Зона Хаоса | страница 2
— Да что — корпус! — мужчина поднимает глаза, в них тоска и злость на судьбу. — Он был герой, настоящий друг нам и герой. Я знаю, что эти роботы осознают себя… им тоже, в своём роде, жить хочется… и это было самопожертвование. Как у человека. Человеку бы орден вручили посмертно… чем он хуже, наш Берти?
Уголок губ Герберта еле заметно вздрагивает.
— Герберт, — тут же окликаю я, — ты хотел что-то сказать?
— Беззвёздные, — говорит он. — Маленькая игрушка в гипсе.
Женщина прячет лицо в платок. Мужчина понимающе смотрит на меня:
— Я ваш должник, Пигмалион. Можете обращаться за чем угодно — сделаю всё, что от меня зависит. Хочу поставить вопрос в Сенате о правах ИскИнов… и, быть может, вы отдадите нашей семье… останки?
— Со всем согласен, кроме последнего пункта, — говорю я. — Герберт останется здесь. Его придётся демонтировать. Мы должны понять, как защищать наши машины и от таких случайностей тоже. Возможно, будь его конструкция удачнее, его разум был бы жив.
Женщина впервые подаёт голос:
— Дети очень горюют… что же им сказать? Они так любили играть с Берти…
Заставляю себя улыбнуться:
— Скажите, что Берти теперь лежит в больнице для роботов. И что, видимо, он будет долго болеть. Больше я ничем не могу вам помочь. Мне очень жаль.
Они понимают, что разговор закончен. Мужчина подаёт мне руку. Клодия провожает пару к выходу. Около Герберта остаёмся только мы, люди — я, Мама-Джейн и Алик-Хамло, который до крови прокусил губу: Герберты — его любимый проект, модель, доведённая с нуля. Его дети, можно сказать.
Алик гладит волосы Герберта — в пыли и копоти, раздвигает пряди, находит разъём на затылке.
— Мальчик, подключаю дополнительное питание. Чувствуешь? Тест.
— Носферату труп среди тощих клоков, — сипит Герберт.
Алик смотрит на меня:
— Надо подключаться к мозгу напрямую, проводить диагностику вручную… и мы его добьём. В смысле, его личность добьём… если от неё хоть что-то осталось.
— Не надо, — вдруг говорит Мама-Джейн.
Мы оборачиваемся к ней.
— Парни, вы вправду не слышите, не понимаете, что он пытается выйти на контакт? — говорит она, хмурясь. — Робби, и ты не понимаешь?

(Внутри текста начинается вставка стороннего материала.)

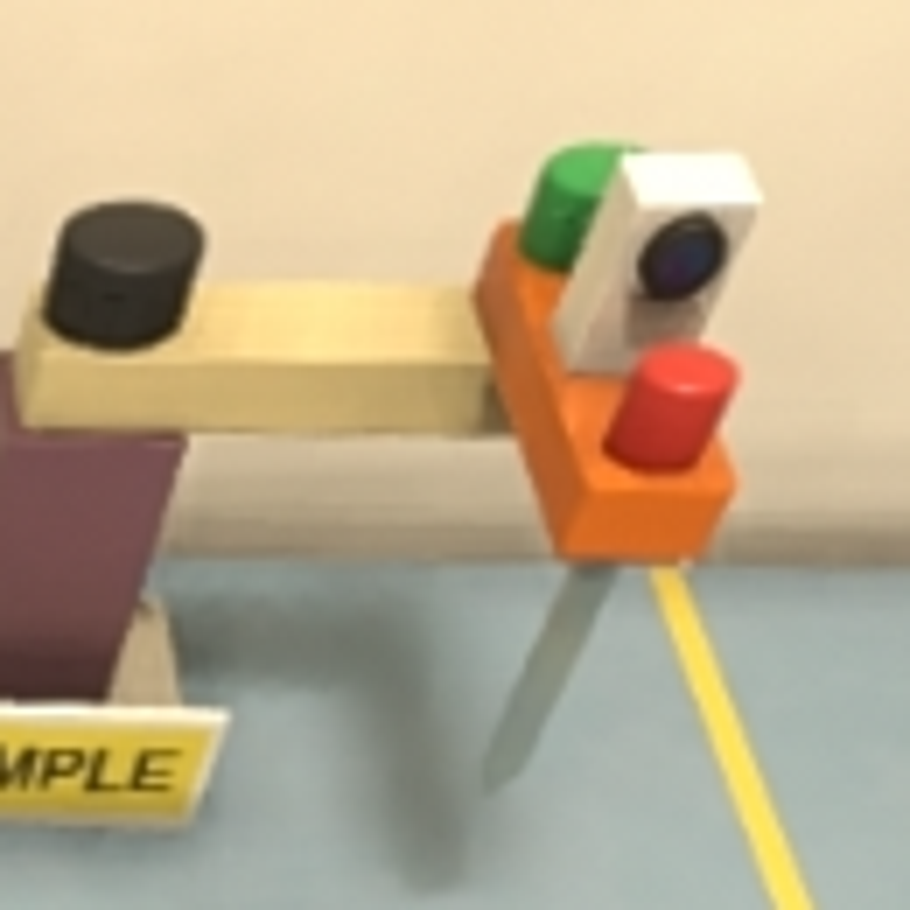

— По-моему, он выдаёт эклектически собранные фразы, — говорю я. — Без смысла и связи, грамматически рассогласованные. Остатки мозга улавливают приказ говорить — и он говорит то, что может.
— А мне кажется, что он общается метафорами, — Мама-Джейн сердится. — Вы просто не хотите понять.
— Они не умеют метафорами, — хмуро говорит Алик. — Джейн, дорогая, он же машина. Они очень прямолинейные. Однозначные. На прямой стимул выдают прямую реакцию.